Let me try to explain why you manual entry of journal entries in the owner's equity is a bad solution.

 

The tools for handling receipts are pretty powerful and convenient in quickbooks. Your solution has me bypassing all the convenience to manually enter everything. That's kinda unfortunate at the very least.

 

Here's the solution I like better:

1. Upload a receipt for process

2. After processing, click the review for the receipt

3. Make a "bill" instead of an expense

4. Add a line item to zero out the bill with a negative entry posted to appropriate member equity account

5. Save the bill

 

This has the advantage of letting the QB receipt workflow process the receipt and import the relevant data, like the total and the vendor.

 

The downside is that I have an zero'd out transaction for each receipt in my A/P account now. This makes absolutely zero sense when the equity account should probably just be allowed alongside the Bank accounts for the payment account for an expense.
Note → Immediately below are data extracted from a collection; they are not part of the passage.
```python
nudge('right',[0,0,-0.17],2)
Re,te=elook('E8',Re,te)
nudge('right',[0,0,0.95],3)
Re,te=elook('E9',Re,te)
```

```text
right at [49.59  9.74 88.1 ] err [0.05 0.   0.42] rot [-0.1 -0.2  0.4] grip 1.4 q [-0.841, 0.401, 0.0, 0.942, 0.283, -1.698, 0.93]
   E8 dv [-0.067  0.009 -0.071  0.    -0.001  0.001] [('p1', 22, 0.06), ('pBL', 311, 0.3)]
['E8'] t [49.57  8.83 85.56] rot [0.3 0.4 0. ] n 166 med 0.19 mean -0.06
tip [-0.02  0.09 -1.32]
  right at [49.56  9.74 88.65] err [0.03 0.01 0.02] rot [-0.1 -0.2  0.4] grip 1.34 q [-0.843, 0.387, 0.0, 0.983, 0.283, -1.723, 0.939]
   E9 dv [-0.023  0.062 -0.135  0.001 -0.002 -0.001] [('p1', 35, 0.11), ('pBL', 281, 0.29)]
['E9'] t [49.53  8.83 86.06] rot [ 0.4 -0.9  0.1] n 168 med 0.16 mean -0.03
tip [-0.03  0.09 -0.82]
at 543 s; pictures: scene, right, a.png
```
Or maybe there should be a workflow for paying with owner's non-business funds.

 

I really do not understand why equity accounts shouldn't be able to be used this way.

Rainflurry
December 11, 2024

@ScarletCleopatra 

 

There's no need to use a journal entry as suggested by @NicoleAscencionS.  If you don't want to use a $0.00 Bill or Expense transaction, create a bank account in QB called 'Clearing Account' and use that as the bank account from which to pay the Bill or Expense.  Then, move the balance from the Clearing Account to your Member Equity account using a Transfer (New > Transfer).  The Clearing Account should always be $0.00 after the Transfer.